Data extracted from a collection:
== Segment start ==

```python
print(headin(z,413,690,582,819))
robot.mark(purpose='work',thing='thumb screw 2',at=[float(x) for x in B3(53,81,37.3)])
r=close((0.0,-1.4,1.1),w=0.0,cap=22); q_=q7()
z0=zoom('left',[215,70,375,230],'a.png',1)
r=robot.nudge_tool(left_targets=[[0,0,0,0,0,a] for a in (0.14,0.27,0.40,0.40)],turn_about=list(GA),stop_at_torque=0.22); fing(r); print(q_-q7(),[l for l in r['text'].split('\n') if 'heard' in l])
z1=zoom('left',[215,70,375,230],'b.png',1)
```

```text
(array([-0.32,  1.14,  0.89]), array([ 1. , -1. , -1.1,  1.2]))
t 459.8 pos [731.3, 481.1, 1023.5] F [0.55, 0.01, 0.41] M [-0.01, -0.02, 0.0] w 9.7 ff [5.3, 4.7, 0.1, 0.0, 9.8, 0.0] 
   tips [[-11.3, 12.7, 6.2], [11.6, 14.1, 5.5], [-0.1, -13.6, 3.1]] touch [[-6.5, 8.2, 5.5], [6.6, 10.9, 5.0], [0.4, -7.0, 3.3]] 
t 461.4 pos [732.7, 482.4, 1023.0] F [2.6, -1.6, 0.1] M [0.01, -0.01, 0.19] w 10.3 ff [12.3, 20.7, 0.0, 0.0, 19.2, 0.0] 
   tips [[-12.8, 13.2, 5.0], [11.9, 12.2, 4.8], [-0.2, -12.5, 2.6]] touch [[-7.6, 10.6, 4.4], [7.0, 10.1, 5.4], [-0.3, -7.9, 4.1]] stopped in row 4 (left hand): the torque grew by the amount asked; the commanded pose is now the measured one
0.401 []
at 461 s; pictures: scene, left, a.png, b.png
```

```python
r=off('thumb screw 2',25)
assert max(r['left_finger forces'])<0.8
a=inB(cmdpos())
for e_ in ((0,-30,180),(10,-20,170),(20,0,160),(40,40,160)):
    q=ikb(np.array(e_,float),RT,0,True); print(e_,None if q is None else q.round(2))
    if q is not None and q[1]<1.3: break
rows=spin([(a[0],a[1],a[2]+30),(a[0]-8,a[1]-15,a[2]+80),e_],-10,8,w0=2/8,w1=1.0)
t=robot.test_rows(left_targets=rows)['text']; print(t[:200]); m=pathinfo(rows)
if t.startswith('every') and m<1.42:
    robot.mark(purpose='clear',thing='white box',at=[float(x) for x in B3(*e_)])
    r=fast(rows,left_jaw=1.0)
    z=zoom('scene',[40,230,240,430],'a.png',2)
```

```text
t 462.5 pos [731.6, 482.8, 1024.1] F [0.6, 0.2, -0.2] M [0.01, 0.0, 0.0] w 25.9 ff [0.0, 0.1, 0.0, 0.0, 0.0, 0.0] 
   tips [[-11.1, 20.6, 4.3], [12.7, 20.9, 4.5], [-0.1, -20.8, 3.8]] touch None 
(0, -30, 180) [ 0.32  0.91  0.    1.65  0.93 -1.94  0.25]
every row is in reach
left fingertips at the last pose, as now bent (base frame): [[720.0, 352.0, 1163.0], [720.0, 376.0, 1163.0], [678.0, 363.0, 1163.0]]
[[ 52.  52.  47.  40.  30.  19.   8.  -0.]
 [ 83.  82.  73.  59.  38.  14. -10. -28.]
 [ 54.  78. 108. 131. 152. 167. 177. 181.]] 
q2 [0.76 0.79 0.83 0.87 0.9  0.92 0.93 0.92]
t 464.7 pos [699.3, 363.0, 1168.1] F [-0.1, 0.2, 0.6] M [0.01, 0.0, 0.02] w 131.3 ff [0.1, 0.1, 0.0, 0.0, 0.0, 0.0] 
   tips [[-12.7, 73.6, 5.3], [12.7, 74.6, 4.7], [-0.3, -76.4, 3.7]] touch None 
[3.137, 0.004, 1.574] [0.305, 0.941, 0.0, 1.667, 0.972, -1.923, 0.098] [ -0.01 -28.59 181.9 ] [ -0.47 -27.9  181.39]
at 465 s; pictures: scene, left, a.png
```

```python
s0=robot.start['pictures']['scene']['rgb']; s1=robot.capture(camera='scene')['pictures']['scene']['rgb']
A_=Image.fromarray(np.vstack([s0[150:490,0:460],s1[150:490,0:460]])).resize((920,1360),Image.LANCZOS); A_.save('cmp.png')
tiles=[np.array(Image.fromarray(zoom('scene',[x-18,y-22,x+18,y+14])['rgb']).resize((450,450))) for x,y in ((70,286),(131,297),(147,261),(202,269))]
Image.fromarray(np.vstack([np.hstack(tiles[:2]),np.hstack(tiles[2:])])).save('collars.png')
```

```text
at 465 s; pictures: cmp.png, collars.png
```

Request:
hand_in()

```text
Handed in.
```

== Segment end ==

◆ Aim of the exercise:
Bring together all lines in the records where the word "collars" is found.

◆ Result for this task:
Image.fromarray(np.vstack([np.hstack(tiles[:2]),np.hstack(tiles[2:])])).save('collars.png')
at 465 s; pictures: cmp.png, collars.png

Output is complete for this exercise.